ITG’s Hitesh Mittal Discusses Regulatory Landscape at SIFMA Dark Pools Symposium

With the SEC’s meeting on equity market structure just last week, it is no surprise that many of the issues addressed by the regulators were also top of mind at today’s SIFMA Dark Pool Symposium. ITG’s Head of Liquidity Management, Hitesh Mittal, participated on the “End-Users and Execution” panel, which addressed not only the initiatives outlined in the recent SEC concept release, but more importantly, how those policies might affect investors.

The panel, which was moderated by Brett Redfearn of JP Morgan and included representatives from Fidelity, Morgan Stanley, Alliance Bernstein, and Rosenblatt, was kicked off with a fundamental question: has the quality of the markets been impacted negatively by the increased volume of trading in dark pools? The panel unanimously agreed that the markets are functioning as well as they ever had and that dark liquidity is benefiting investors. However, most on the panel agreed that there should be distinctions between the quality and characteristics of various dark pools, specifically those that solicit orders and send out IOIs. Hitesh outlined three key benefits of dark pools for investors:

1) less information leakage
2) price improvement
3) less adverse selection than in the displayed markets.
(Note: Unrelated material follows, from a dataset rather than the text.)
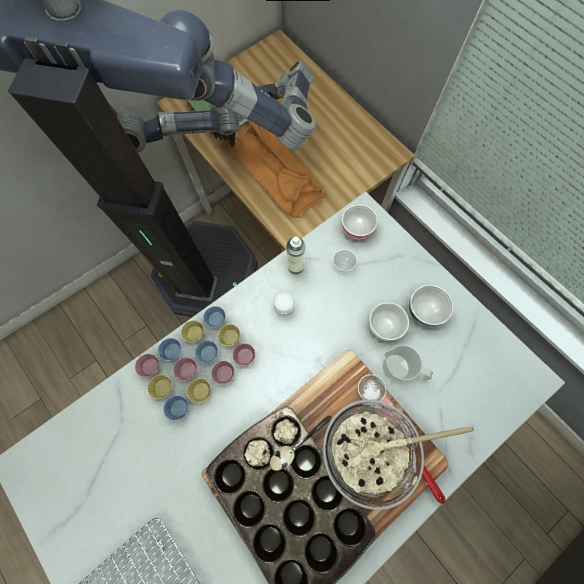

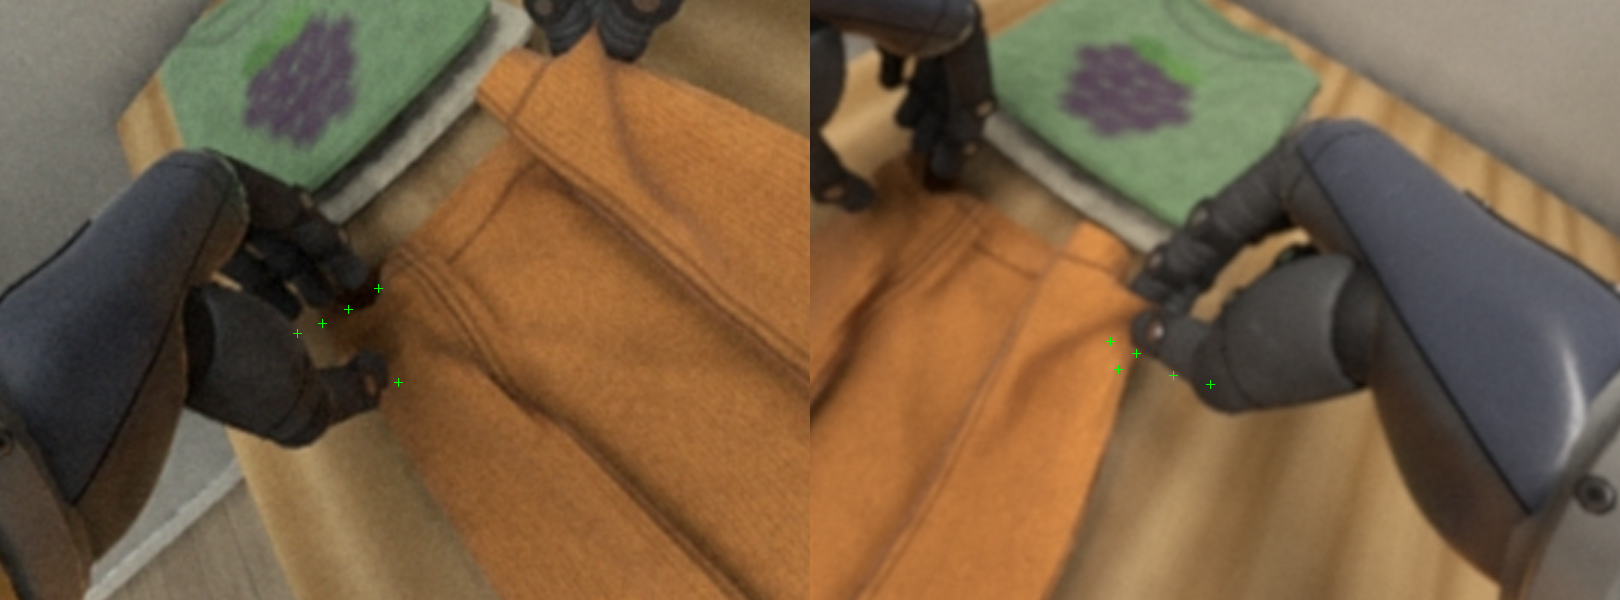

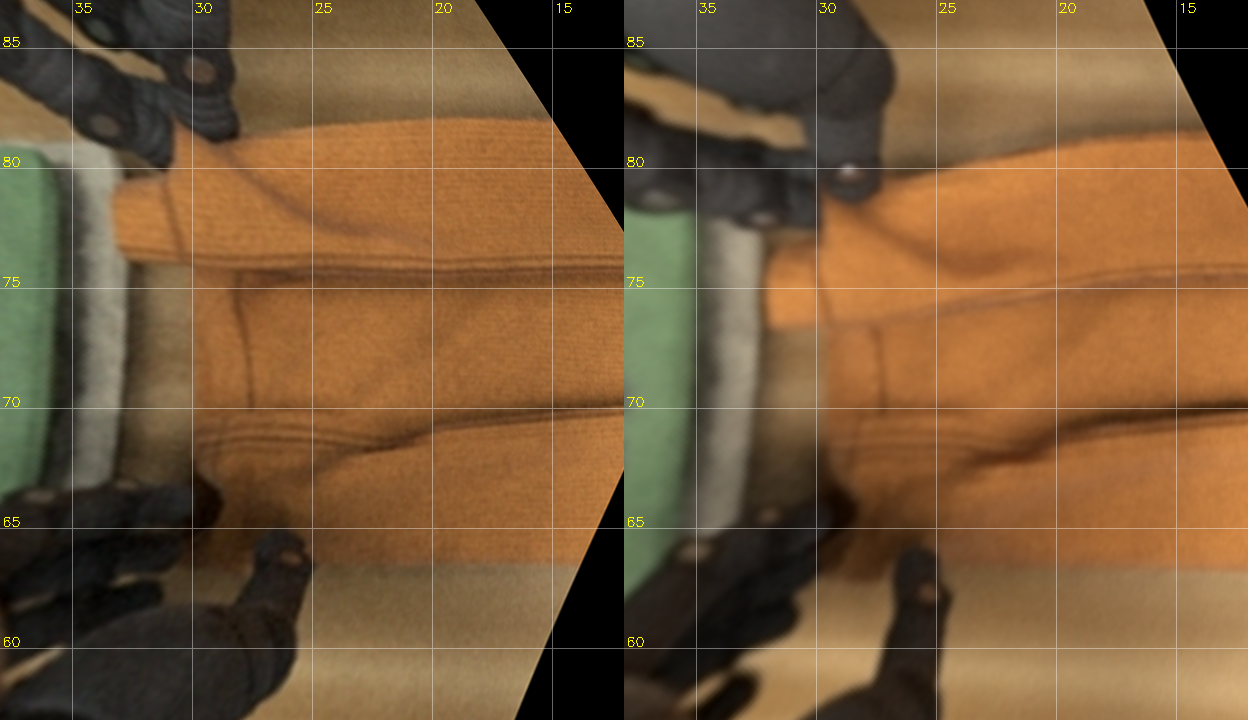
Another controversial topic set off by the SEC’s recent concept release involved the issue of real-time disclosure to the tape. Although some felt that real-time reporting would help investors assess the performance of each trading venue, the majority believed that real-time trade reporting and disclosure of trading venues could deter some asset managers from sending large orders in dark pools, ultimately decreasing liquidity. The majority of the panel did not see any upside to real-time disclosure and preferred that the regulators adopt either delayed or end-of-day reporting.